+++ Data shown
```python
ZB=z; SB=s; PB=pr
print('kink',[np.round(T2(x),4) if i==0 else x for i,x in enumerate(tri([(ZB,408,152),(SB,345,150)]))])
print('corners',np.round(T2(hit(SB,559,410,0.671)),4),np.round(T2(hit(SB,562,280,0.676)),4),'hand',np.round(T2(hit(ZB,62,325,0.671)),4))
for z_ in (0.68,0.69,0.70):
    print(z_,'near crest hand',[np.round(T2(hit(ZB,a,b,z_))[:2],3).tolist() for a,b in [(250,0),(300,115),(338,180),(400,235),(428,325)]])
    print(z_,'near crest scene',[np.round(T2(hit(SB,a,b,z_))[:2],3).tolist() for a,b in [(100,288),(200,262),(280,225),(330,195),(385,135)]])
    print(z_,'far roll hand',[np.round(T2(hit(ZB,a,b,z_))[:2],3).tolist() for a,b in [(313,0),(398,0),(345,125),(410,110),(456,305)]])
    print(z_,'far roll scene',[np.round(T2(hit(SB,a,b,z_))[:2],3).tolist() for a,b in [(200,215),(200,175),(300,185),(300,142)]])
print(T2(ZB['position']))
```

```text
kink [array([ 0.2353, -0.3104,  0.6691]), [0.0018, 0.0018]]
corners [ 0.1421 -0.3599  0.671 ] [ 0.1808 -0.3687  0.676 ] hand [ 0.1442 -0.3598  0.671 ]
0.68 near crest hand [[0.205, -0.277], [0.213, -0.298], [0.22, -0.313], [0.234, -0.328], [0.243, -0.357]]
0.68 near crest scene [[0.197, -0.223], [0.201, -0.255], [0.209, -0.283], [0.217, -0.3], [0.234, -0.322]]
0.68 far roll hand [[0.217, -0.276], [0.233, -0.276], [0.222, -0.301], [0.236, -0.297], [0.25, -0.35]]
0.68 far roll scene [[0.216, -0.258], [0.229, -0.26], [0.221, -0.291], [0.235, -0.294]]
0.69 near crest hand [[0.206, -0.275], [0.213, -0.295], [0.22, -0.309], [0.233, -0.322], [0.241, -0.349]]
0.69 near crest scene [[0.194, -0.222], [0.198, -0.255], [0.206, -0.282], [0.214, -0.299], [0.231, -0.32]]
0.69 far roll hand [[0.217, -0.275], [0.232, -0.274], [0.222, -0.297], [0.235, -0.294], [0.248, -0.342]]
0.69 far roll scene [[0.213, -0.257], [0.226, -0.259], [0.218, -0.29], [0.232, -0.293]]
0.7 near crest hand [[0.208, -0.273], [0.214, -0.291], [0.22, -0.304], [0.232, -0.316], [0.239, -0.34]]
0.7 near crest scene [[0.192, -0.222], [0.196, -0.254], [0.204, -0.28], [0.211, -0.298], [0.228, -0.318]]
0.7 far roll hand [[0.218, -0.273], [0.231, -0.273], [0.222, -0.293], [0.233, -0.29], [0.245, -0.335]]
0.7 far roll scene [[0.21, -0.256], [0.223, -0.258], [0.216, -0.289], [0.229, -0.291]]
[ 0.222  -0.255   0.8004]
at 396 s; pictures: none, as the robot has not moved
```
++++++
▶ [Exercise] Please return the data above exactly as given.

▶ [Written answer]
```python
ZB=z; SB=s; PB=pr
print('kink',[np.round(T2(x),4) if i==0 else x for i,x in enumerate(tri([(ZB,408,152),(SB,345,150)]))])
print('corners',np.round(T2(hit(SB,559,410,0.671)),4),np.round(T2(hit(SB,562,280,0.676)),4),'hand',np.round(T2(hit(ZB,62,325,0.671)),4))
for z_ in (0.68,0.69,0.70):
    print(z_,'near crest hand',[np.round(T2(hit(ZB,a,b,z_))[:2],3).tolist() for a,b in [(250,0),(300,115),(338,180),(400,235),(428,325)]])
    print(z_,'near crest scene',[np.round(T2(hit(SB,a,b,z_))[:2],3).tolist() for a,b in [(100,288),(200,262),(280,225),(330,195),(385,135)]])
    print(z_,'far roll hand',[np.round(T2(hit(ZB,a,b,z_))[:2],3).tolist() for a,b in [(313,0),(398,0),(345,125),(410,110),(456,305)]])
    print(z_,'far roll scene',[np.round(T2(hit(SB,a,b,z_))[:2],3).tolist() for a,b in [(200,215),(200,175),(300,185),(300,142)]])
print(T2(ZB['position']))
```

```text
kink [array([ 0.2353, -0.3104,  0.6691]), [0.0018, 0.0018]]
corners [ 0.1421 -0.3599  0.671 ] [ 0.1808 -0.3687  0.676 ] hand [ 0.1442 -0.3598  0.671 ]
0.68 near crest hand [[0.205, -0.277], [0.213, -0.298], [0.22, -0.313], [0.234, -0.328], [0.243, -0.357]]
0.68 near crest scene [[0.197, -0.223], [0.201, -0.255], [0.209, -0.283], [0.217, -0.3], [0.234, -0.322]]
0.68 far roll hand [[0.217, -0.276], [0.233, -0.276], [0.222, -0.301], [0.236, -0.297], [0.25, -0.35]]
0.68 far roll scene [[0.216, -0.258], [0.229, -0.26], [0.221, -0.291], [0.235, -0.294]]
0.69 near crest hand [[0.206, -0.275], [0.213, -0.295], [0.22, -0.309], [0.233, -0.322], [0.241, -0.349]]
0.69 near crest scene [[0.194, -0.222], [0.198, -0.255], [0.206, -0.282], [0.214, -0.299], [0.231, -0.32]]
0.69 far roll hand [[0.217, -0.275], [0.232, -0.274], [0.222, -0.297], [0.235, -0.294], [0.248, -0.342]]
0.69 far roll scene [[0.213, -0.257], [0.226, -0.259], [0.218, -0.29], [0.232, -0.293]]
0.7 near crest hand [[0.208, -0.273], [0.214, -0.291], [0.22, -0.304], [0.232, -0.316], [0.239, -0.34]]
0.7 near crest scene [[0.192, -0.222], [0.196, -0.254], [0.204, -0.28], [0.211, -0.298], [0.228, -0.318]]
0.7 far roll hand [[0.218, -0.273], [0.231, -0.273], [0.222, -0.293], [0.233, -0.29], [0.245, -0.335]]
0.7 far roll scene [[0.21, -0.256], [0.223, -0.258], [0.216, -0.289], [0.229, -0.291]]
[ 0.222  -0.255   0.8004]
at 396 s; pictures: none, as the robot has not moved
```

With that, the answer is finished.